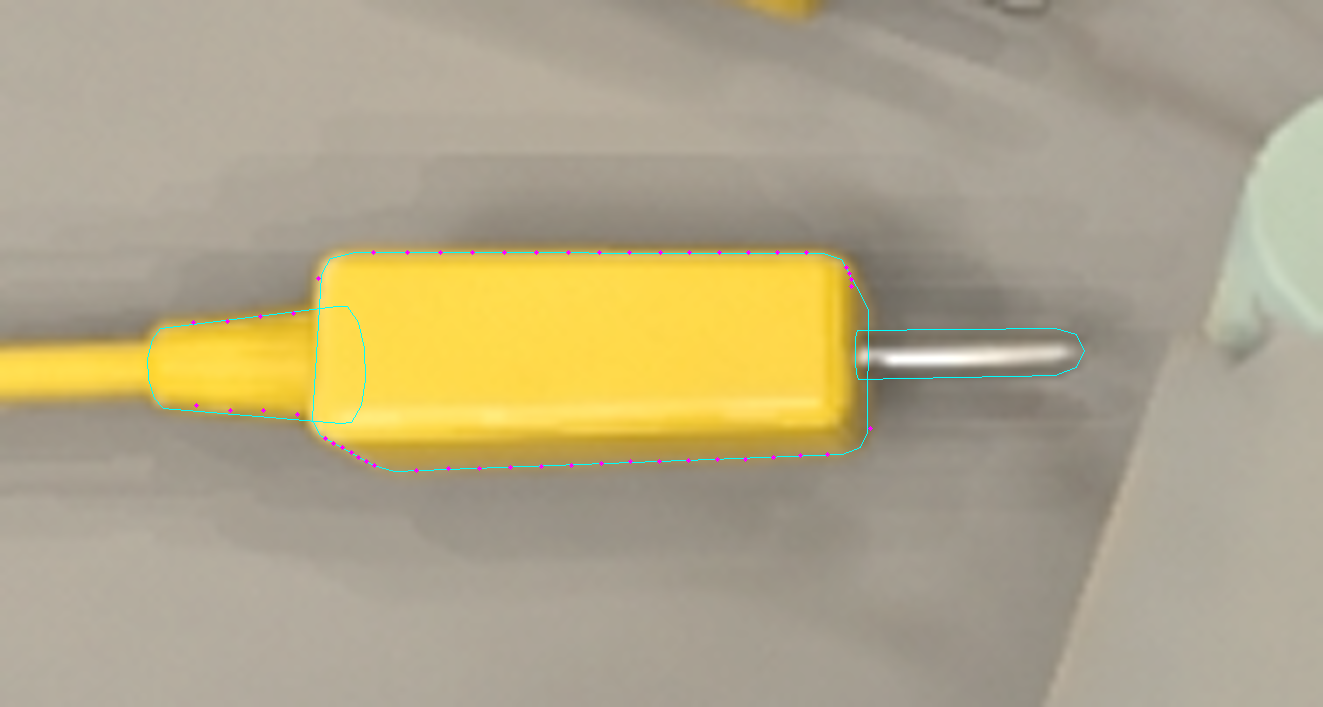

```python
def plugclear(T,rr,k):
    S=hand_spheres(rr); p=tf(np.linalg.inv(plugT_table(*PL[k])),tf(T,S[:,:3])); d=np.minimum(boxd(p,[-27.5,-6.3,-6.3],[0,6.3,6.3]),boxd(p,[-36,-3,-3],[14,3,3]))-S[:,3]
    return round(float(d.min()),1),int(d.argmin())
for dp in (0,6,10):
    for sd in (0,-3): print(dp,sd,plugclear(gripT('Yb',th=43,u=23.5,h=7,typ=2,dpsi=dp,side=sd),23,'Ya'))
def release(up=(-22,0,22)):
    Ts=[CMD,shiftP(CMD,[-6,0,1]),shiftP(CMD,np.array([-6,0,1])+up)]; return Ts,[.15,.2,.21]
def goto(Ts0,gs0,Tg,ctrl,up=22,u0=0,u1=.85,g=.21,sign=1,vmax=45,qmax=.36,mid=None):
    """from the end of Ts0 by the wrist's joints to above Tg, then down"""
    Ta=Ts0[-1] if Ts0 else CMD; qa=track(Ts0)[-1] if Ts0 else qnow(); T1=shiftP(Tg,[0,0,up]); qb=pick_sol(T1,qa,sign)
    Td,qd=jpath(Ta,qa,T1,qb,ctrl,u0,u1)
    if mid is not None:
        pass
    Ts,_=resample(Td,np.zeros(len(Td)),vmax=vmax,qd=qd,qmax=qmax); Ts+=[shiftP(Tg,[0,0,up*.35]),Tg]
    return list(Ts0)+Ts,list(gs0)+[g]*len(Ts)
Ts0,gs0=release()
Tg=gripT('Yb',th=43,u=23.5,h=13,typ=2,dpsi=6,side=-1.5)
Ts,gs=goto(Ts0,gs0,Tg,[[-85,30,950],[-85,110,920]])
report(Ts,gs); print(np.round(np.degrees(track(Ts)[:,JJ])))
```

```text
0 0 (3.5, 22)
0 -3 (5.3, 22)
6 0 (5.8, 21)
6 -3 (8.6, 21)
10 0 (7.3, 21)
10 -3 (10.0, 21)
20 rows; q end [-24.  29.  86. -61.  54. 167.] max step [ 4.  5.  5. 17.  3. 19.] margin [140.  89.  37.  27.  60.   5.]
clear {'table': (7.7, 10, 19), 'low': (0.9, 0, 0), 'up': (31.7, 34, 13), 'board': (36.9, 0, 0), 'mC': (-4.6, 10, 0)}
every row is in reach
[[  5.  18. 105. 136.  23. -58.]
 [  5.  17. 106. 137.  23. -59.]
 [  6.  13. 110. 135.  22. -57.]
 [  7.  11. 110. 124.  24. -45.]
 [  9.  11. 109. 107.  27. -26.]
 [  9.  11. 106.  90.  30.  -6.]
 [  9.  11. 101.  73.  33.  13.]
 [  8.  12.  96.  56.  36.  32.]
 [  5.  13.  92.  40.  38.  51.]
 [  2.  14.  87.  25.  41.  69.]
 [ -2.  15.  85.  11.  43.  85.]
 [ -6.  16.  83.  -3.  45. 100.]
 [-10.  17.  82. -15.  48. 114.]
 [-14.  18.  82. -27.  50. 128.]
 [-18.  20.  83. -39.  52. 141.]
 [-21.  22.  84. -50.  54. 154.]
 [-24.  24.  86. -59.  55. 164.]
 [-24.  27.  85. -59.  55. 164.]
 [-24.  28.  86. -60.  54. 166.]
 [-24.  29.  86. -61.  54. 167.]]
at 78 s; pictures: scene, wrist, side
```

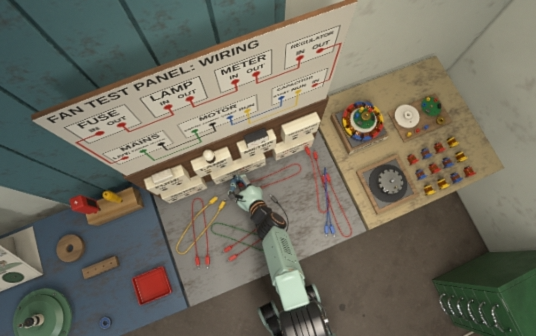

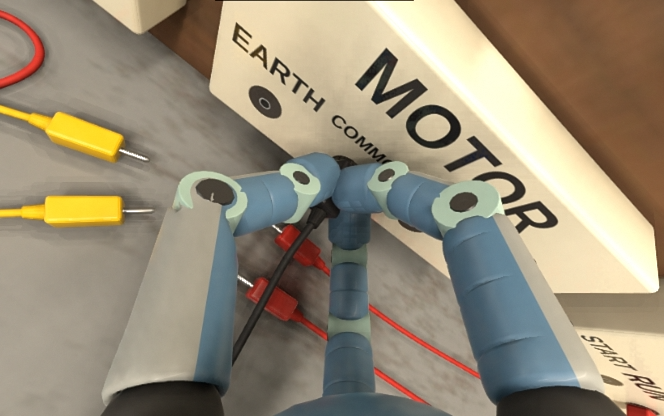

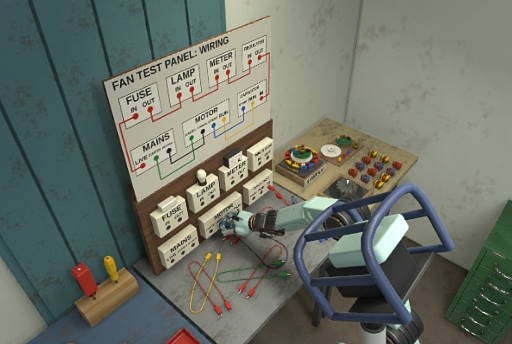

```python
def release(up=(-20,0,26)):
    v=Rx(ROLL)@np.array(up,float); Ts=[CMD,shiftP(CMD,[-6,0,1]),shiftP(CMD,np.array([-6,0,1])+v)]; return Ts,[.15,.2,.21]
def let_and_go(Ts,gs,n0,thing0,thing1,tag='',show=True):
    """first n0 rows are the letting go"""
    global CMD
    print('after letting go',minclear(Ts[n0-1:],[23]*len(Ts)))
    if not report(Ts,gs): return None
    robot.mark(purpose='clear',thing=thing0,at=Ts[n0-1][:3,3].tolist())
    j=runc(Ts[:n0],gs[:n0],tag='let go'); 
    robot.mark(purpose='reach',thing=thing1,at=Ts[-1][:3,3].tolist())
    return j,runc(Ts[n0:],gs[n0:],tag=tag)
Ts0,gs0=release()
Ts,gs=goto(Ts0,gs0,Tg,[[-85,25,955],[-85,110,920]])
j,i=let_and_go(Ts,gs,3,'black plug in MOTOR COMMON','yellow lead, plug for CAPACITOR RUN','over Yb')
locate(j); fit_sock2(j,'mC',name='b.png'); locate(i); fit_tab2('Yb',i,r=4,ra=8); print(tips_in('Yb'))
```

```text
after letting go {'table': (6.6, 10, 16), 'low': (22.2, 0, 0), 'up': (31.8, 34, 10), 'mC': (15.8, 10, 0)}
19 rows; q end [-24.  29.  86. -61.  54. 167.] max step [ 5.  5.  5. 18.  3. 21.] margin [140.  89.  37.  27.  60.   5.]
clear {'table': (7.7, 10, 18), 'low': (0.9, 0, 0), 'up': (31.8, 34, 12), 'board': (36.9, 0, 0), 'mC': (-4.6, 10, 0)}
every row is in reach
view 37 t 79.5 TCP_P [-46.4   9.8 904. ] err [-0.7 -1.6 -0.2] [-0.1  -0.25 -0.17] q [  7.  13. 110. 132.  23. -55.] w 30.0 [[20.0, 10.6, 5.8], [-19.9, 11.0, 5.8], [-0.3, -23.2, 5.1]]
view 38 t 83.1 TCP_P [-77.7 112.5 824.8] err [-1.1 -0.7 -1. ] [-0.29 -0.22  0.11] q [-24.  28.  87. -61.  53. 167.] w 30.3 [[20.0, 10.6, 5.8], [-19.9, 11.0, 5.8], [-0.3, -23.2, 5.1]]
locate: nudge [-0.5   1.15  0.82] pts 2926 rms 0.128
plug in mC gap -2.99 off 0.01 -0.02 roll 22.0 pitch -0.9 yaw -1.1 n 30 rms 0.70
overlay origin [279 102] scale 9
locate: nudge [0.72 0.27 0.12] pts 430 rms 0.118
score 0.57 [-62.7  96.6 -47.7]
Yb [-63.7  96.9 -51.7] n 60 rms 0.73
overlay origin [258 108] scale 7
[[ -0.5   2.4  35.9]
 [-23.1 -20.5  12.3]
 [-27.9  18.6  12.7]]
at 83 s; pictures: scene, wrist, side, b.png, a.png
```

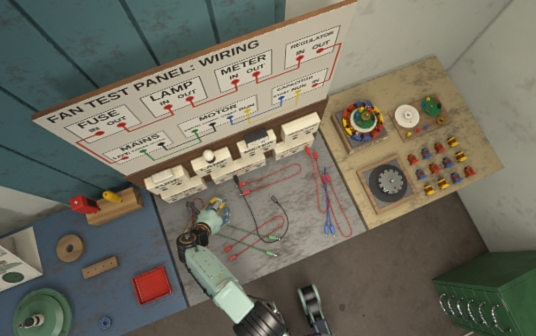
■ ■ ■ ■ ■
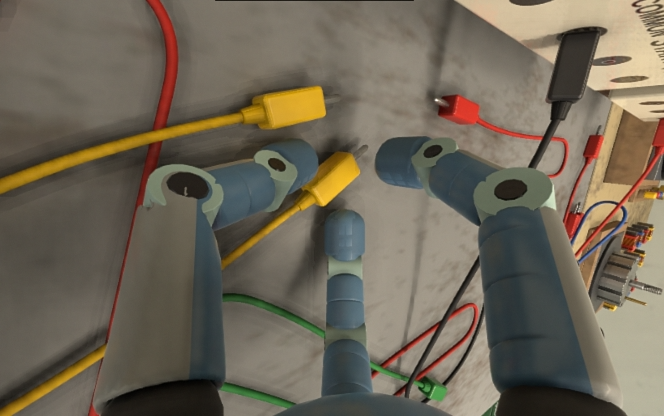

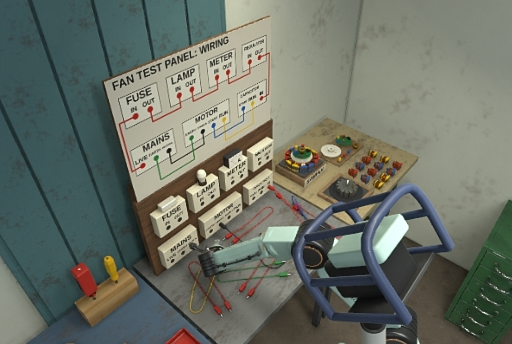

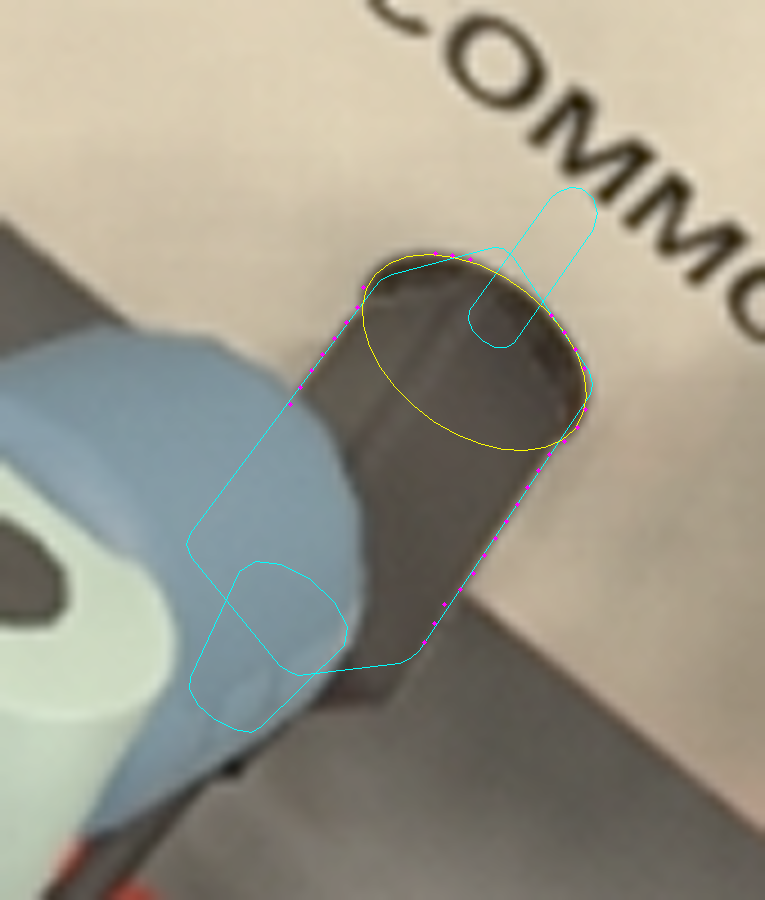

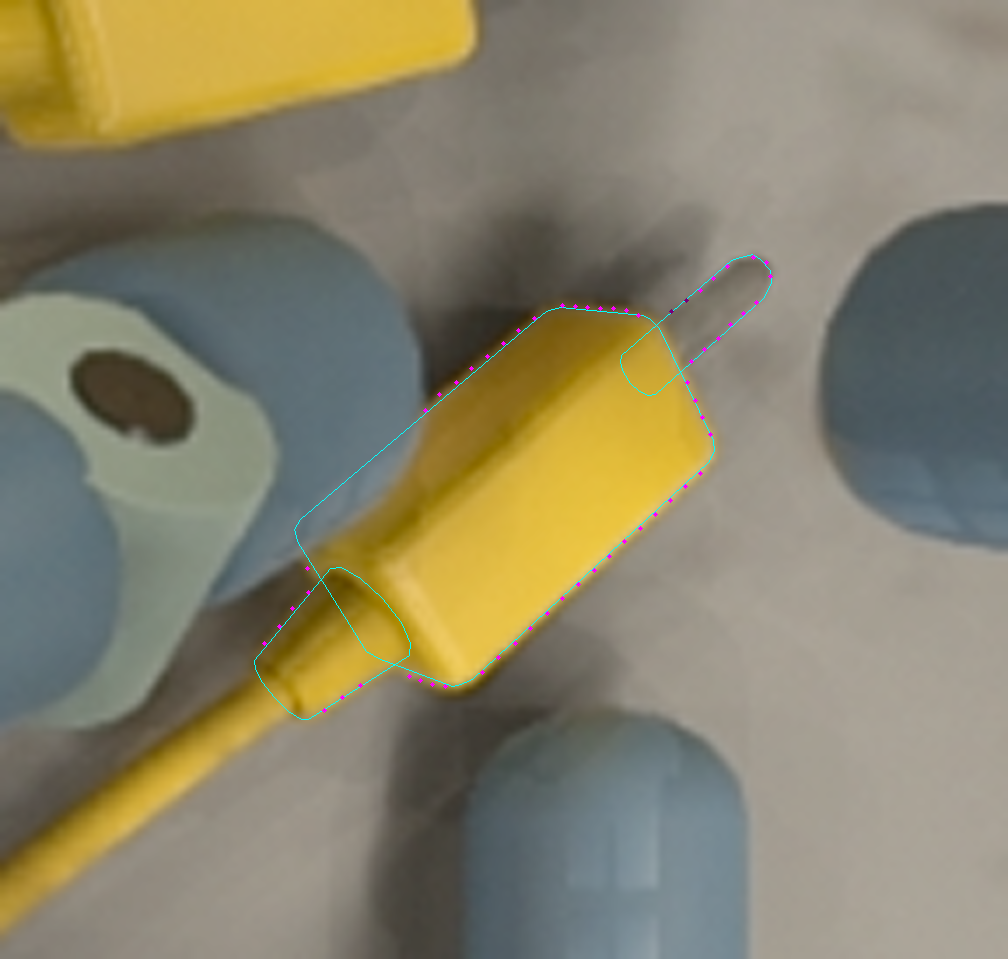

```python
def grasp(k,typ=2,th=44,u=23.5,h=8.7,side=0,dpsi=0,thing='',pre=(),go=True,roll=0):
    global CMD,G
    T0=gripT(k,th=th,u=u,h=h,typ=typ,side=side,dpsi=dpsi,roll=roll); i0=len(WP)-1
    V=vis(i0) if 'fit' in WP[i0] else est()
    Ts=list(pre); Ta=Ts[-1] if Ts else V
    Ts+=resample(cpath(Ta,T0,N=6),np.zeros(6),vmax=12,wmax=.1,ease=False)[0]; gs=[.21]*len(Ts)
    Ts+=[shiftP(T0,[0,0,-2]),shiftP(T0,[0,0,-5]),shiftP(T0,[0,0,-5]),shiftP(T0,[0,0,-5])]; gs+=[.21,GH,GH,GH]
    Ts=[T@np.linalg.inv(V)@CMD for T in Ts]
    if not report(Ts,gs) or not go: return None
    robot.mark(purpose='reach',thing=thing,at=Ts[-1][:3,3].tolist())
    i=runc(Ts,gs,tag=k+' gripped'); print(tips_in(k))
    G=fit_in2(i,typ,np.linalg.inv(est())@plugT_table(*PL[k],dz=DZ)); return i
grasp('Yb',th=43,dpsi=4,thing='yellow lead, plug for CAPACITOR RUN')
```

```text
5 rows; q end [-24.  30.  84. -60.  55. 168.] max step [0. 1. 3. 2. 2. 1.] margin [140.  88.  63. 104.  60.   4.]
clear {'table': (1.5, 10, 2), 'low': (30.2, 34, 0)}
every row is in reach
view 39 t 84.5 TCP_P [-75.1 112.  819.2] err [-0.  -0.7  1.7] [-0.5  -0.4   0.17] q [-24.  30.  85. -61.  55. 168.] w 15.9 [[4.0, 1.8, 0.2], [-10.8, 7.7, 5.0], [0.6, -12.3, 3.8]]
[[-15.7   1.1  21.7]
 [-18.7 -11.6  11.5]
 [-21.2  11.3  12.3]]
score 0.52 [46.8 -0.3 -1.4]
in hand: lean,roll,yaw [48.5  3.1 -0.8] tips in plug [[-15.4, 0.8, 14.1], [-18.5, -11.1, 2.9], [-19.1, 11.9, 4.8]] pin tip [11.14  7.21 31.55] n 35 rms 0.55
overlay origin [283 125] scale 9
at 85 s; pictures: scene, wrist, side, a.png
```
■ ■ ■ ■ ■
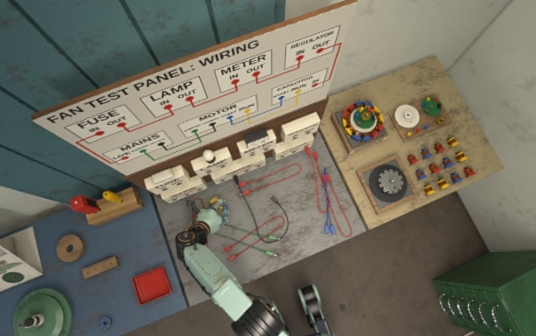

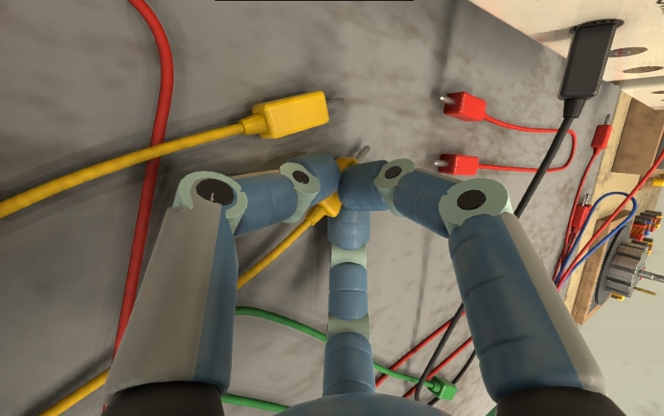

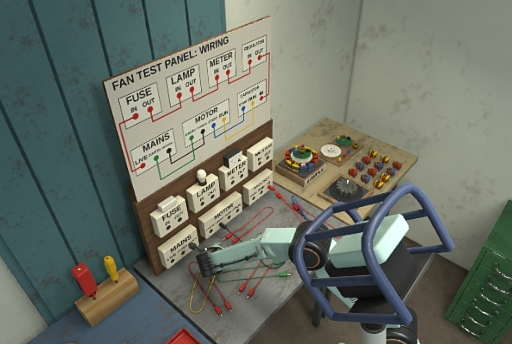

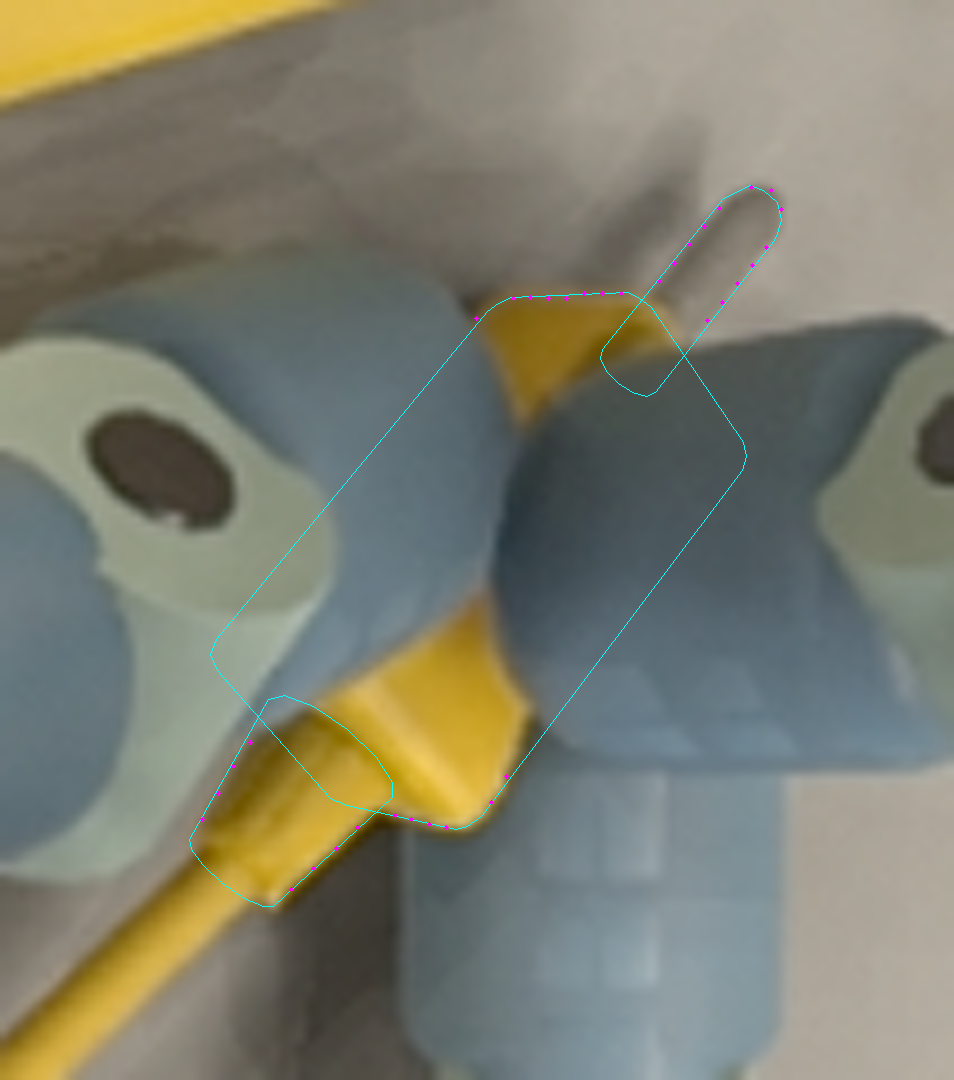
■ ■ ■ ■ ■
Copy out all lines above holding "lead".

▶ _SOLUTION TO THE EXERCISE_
j,i=let_and_go(Ts,gs,3,'black plug in MOTOR COMMON','yellow lead, plug for CAPACITOR RUN','over Yb')
grasp('Yb',th=43,dpsi=4,thing='yellow lead, plug for CAPACITOR RUN')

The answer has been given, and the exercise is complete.